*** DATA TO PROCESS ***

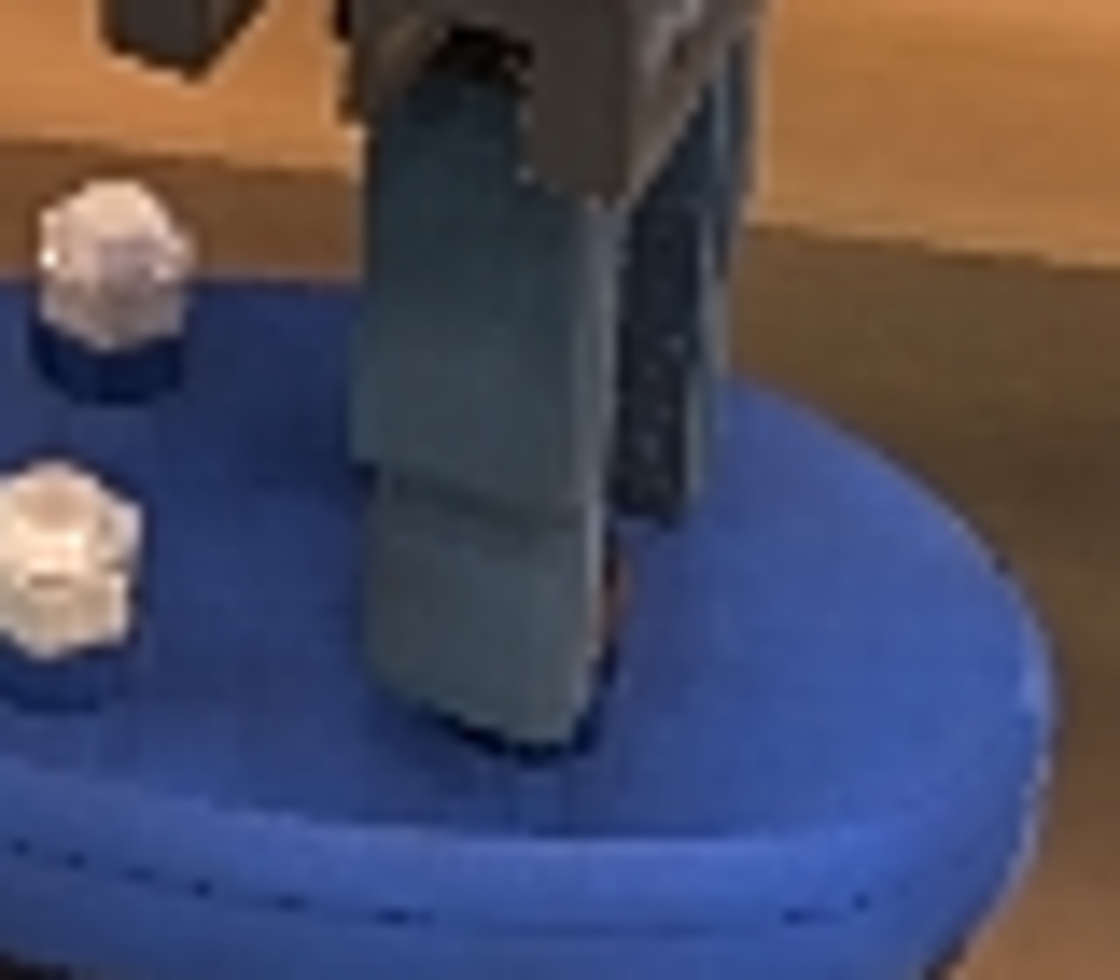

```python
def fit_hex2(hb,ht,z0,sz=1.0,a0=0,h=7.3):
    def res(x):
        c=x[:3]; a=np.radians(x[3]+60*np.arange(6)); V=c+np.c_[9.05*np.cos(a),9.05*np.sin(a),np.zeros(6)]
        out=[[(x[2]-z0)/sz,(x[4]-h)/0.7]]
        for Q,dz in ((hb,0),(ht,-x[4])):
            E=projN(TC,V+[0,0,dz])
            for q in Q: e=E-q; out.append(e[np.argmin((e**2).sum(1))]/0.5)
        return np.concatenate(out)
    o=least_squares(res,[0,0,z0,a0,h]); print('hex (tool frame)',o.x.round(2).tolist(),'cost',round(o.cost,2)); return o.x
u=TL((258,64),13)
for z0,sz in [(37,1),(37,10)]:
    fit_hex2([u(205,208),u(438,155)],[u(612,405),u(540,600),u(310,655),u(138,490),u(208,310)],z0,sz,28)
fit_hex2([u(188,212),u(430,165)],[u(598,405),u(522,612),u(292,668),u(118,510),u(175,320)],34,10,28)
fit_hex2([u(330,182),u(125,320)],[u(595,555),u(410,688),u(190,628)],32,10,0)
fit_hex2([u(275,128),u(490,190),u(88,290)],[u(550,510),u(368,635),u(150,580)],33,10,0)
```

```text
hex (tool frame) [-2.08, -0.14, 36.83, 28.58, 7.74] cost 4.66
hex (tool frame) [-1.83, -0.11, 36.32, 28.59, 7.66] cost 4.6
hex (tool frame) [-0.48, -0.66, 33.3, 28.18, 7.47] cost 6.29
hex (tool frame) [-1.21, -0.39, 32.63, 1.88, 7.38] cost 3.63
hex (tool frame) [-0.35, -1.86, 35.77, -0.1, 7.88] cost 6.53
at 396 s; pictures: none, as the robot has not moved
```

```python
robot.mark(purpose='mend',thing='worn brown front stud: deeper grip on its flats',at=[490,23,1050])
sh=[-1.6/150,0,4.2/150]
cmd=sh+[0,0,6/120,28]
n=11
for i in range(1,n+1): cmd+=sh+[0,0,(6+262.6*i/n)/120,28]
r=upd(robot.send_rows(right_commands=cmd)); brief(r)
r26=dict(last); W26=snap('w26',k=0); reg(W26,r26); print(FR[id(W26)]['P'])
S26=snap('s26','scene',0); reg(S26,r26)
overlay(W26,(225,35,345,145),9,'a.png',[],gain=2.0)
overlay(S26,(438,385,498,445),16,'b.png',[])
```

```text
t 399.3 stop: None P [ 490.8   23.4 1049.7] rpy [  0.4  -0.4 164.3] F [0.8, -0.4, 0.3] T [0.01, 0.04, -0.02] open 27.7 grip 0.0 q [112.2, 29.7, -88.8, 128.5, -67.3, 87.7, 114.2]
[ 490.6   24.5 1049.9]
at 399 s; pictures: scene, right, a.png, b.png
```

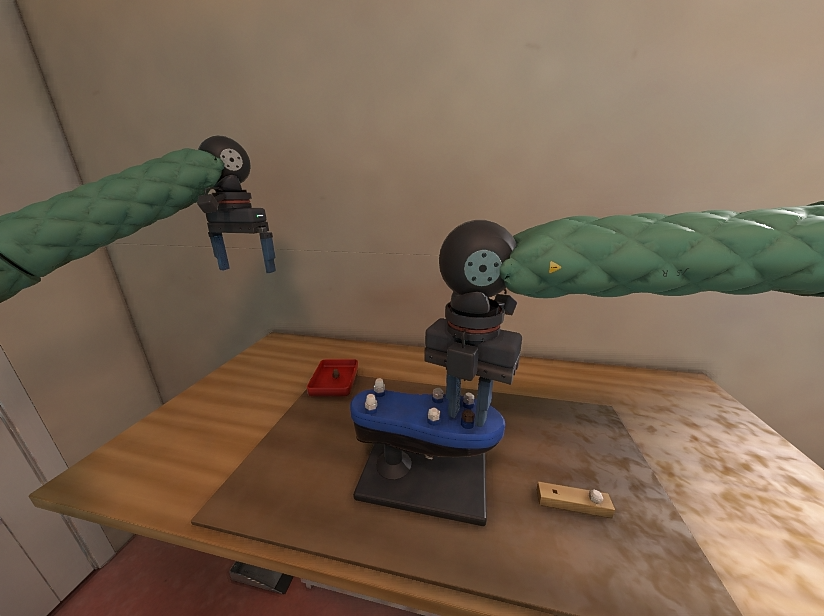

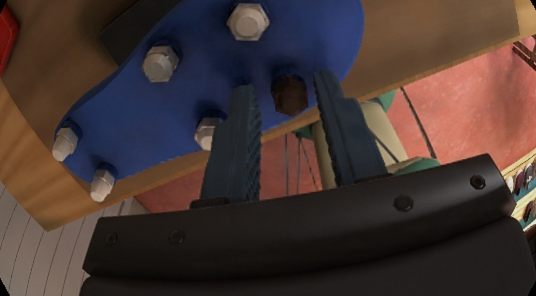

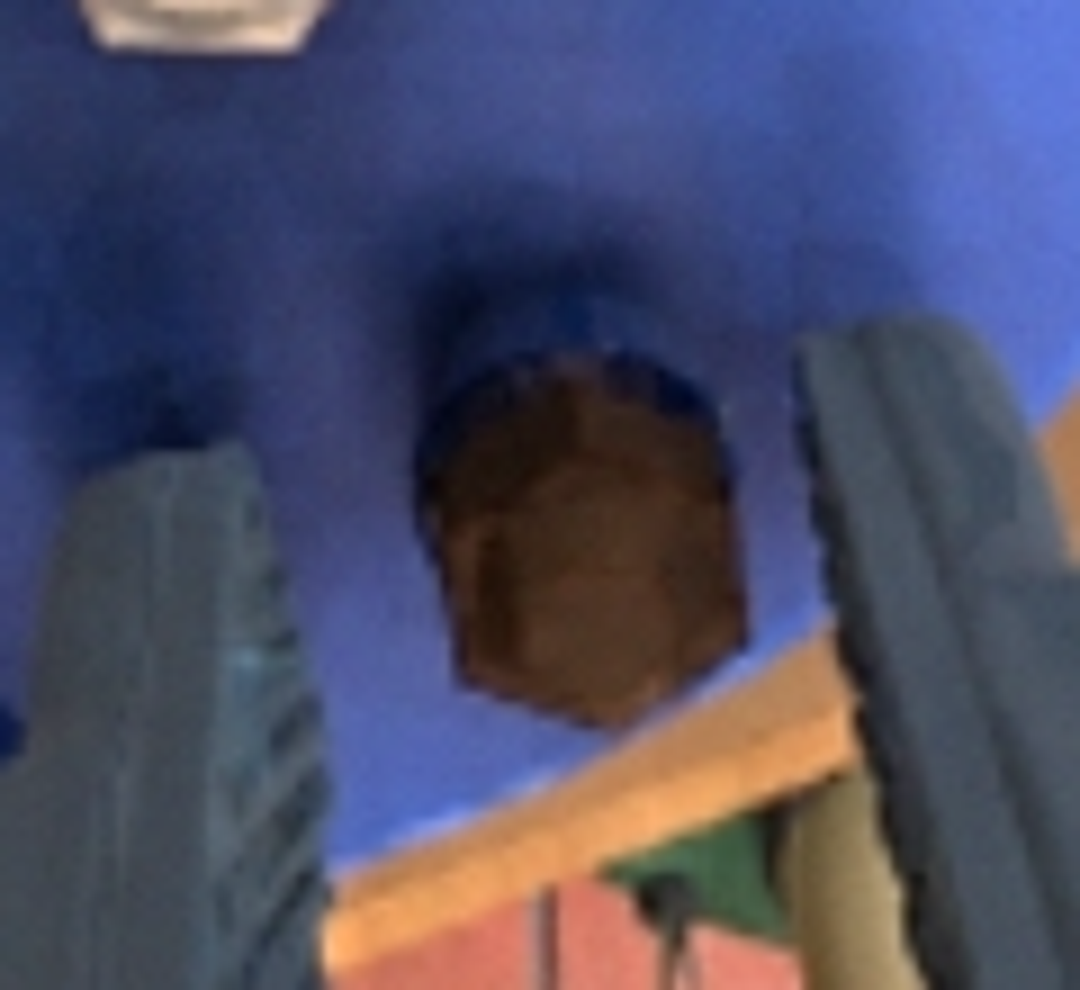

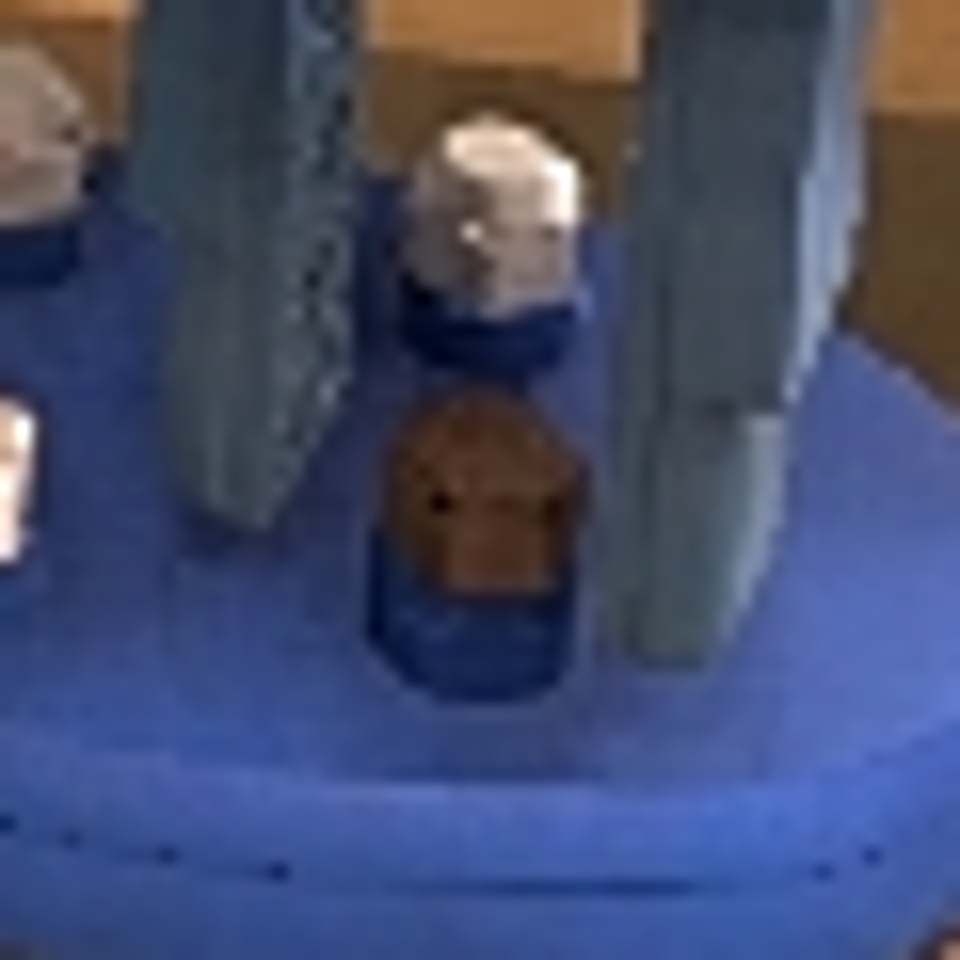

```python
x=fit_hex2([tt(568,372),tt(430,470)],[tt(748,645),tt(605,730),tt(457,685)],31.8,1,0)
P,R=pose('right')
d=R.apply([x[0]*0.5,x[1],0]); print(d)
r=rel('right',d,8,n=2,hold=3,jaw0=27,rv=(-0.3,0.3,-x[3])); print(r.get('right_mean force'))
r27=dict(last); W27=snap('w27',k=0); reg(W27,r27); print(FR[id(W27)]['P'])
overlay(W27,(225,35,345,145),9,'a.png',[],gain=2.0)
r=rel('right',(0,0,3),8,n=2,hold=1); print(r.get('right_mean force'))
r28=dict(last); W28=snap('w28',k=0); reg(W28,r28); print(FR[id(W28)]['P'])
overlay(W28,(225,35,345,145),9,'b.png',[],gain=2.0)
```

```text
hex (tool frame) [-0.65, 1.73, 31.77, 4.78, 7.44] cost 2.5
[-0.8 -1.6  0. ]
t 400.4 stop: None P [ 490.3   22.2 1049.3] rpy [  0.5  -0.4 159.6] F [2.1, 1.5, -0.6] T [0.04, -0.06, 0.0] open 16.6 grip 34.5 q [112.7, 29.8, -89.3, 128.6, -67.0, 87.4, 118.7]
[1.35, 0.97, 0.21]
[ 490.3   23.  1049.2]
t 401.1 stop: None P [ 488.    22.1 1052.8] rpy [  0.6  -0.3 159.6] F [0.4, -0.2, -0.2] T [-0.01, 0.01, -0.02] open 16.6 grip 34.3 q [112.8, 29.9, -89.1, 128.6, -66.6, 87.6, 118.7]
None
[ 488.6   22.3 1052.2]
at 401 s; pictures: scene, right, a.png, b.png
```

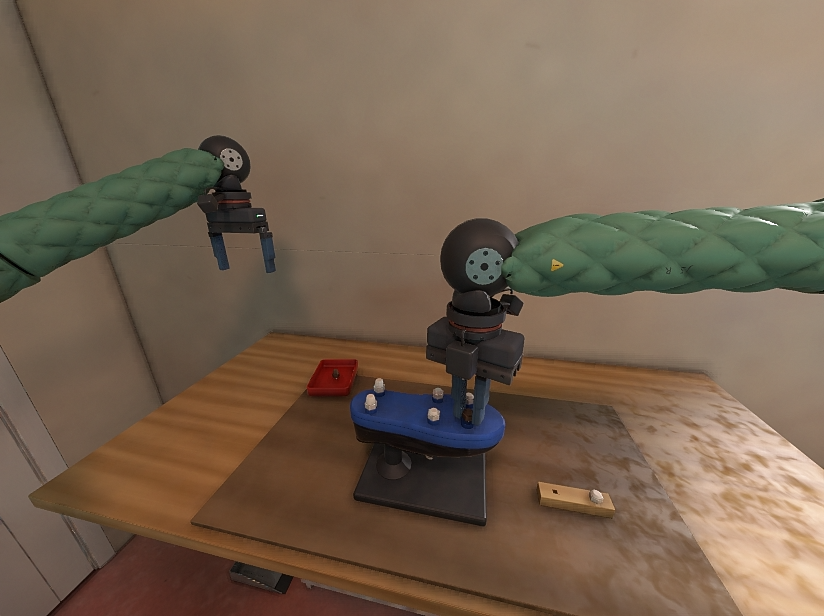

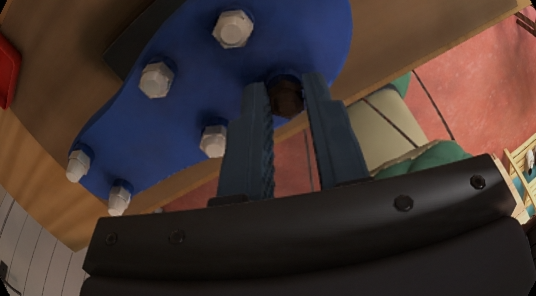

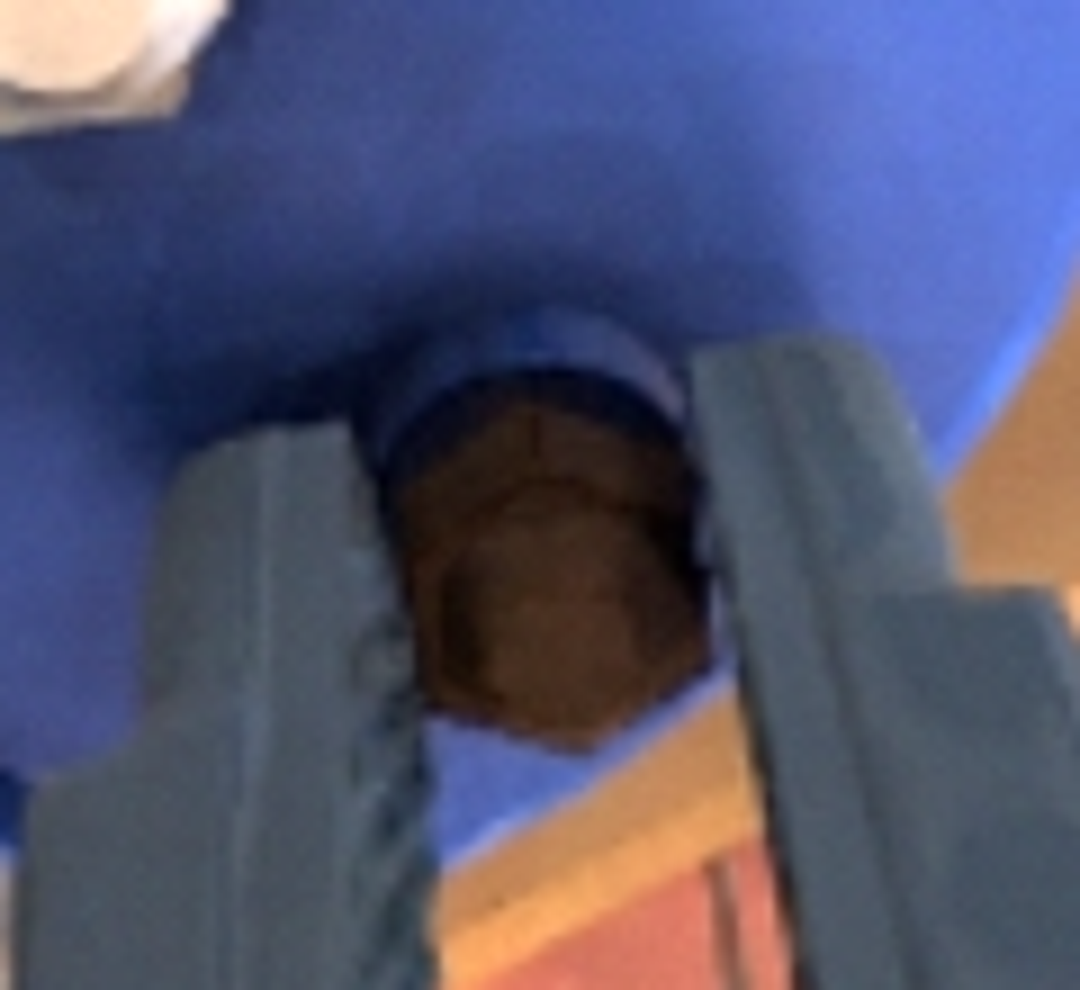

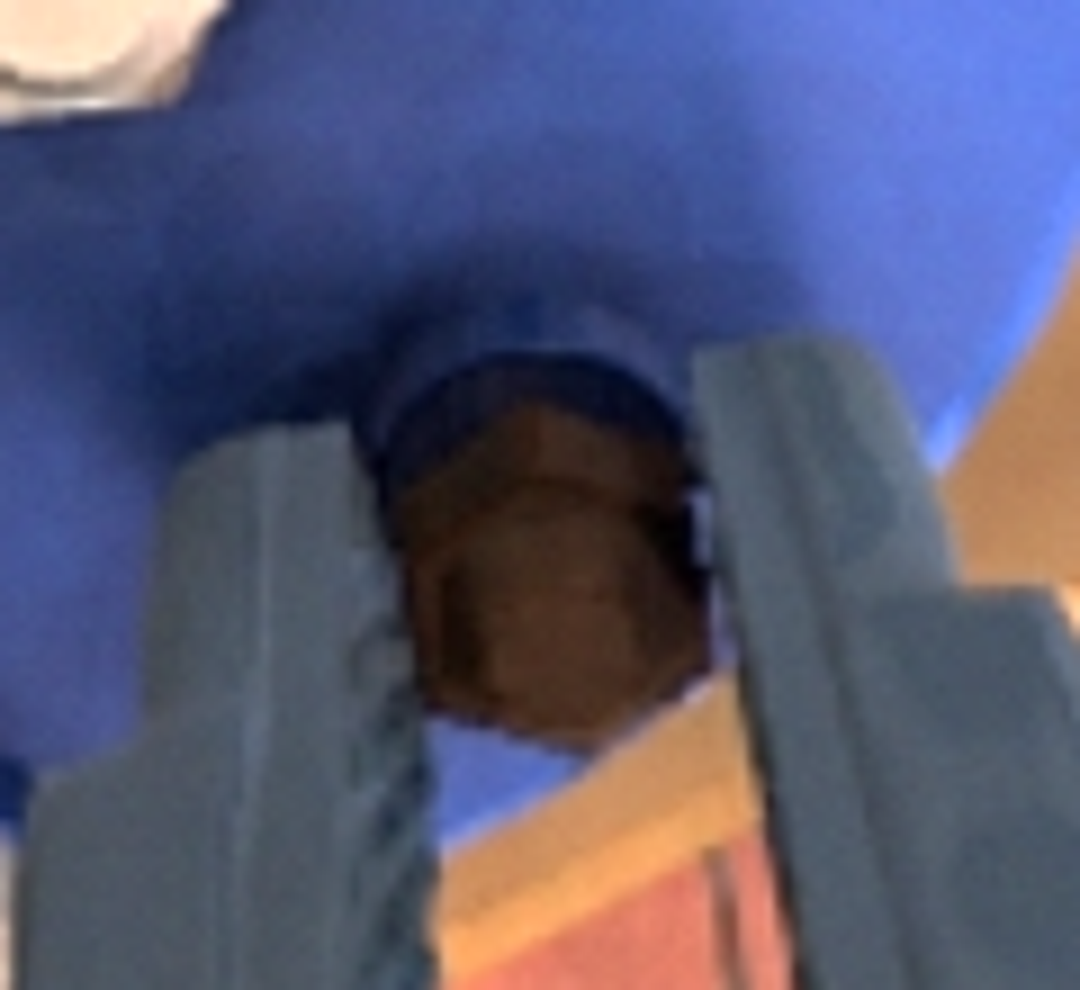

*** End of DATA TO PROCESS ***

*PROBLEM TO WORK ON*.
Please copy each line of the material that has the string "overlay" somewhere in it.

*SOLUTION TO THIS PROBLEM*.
overlay(W26,(225,35,345,145),9,'a.png',[],gain=2.0)
overlay(S26,(438,385,498,445),16,'b.png',[])
overlay(W27,(225,35,345,145),9,'a.png',[],gain=2.0)
overlay(W28,(225,35,345,145),9,'b.png',[],gain=2.0)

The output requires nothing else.